7. Compliance Standards and Procedures
Compliance Resources
We have established the position of Compliance Officer to oversee this program and he can address any of your questions or concerns. The Compliance Officer, our Chief Financial Officer, can be reached at 949-470-6444. You may also speak with your supervisor or our Chief Executive Officer.
Ethics Hotline
You may call 949-470-6444 (our Ethics Hotline) and leave a message if you wish to ask questions about IDM policy, seek guidance on specific situations or report violations of this Code. Our Compliance Officer will retrieve any messages left at least once a week. You may call the number anonymously if you prefer as it is not equipped with caller identification, although the Compliance Officer will be unable to obtain follow-up details from you that may be necessary to investigate the matter. Your telephonic contact with the Ethics Hotline will be kept strictly confidential to the extent reasonably possible within the objectives of this Code.
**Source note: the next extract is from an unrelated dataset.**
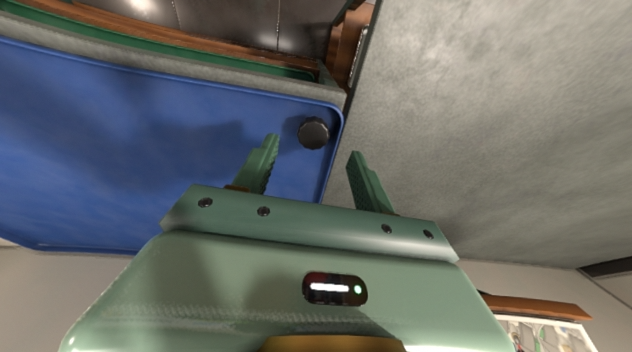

Clarifying Questions and Concerns; Reporting Possible Violations
If you encounter a situation or are considering a course of action and its appropriateness is unclear, discuss the matter promptly with your supervisor, the Compliance Officer or our Chief Executive Officer.
Obligation to Report Possible Violations
If you are aware of a suspected or actual violation of Code standards by others, you have a responsibility to report it.
No Reprisals
We will take prompt disciplinary action against any employee who retaliates against you, up to and including termination of employment.
Confidentiality
Supervisors must promptly report any complaints or observations of Code violations to the Compliance Officer.
Discipline
If the investigation indicates that a violation of this Code has probably occurred, we will take such action as we believe to be appropriate under the circumstances. If we determine that an employee is responsible for a Code violation, he or she will be subject to disciplinary action up to, and including, termination of employment and, in appropriate cases, civil action or referral for criminal prosecution. Appropriate action may also be taken to deter any future Code violations. Such disciplinary actions may also be taken (A) when an employee fails to report or withholds relevant information concerning a violation of such standards, laws or regulation, or (B) when there has been inadequate supervision or lack of diligence by a supervisor or manager in connection with a violation of such standards, laws, or regulations.